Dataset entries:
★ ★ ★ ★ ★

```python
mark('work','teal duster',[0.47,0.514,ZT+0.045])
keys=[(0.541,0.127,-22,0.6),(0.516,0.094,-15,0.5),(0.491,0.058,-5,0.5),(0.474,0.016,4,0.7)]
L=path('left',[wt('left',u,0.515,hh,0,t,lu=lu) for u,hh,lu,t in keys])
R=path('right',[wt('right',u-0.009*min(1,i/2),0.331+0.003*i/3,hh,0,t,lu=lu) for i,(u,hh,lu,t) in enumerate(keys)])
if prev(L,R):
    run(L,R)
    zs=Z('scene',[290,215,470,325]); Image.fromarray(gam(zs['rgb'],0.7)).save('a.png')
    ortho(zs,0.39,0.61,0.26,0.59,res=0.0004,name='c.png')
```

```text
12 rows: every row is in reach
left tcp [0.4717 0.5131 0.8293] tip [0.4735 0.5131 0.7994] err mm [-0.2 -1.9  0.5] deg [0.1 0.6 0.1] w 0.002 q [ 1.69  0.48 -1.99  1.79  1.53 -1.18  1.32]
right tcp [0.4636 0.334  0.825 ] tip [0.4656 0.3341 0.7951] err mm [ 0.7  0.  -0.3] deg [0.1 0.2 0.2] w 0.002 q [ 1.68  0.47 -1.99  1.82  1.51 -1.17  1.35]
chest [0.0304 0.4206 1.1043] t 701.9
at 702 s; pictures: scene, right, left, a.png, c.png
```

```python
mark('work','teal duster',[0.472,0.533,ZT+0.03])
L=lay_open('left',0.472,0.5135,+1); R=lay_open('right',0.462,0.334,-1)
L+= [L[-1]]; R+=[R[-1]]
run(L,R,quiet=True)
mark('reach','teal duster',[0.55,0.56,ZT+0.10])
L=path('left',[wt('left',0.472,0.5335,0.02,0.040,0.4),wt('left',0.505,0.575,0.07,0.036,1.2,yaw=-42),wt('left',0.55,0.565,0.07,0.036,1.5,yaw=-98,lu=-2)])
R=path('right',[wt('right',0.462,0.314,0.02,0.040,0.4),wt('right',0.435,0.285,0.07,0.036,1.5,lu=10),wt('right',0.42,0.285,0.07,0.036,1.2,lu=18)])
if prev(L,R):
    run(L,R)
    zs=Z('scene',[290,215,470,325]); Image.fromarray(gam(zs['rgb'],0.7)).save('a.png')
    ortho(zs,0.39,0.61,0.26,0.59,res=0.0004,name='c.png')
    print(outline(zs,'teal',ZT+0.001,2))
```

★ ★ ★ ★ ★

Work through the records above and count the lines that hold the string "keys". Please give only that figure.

3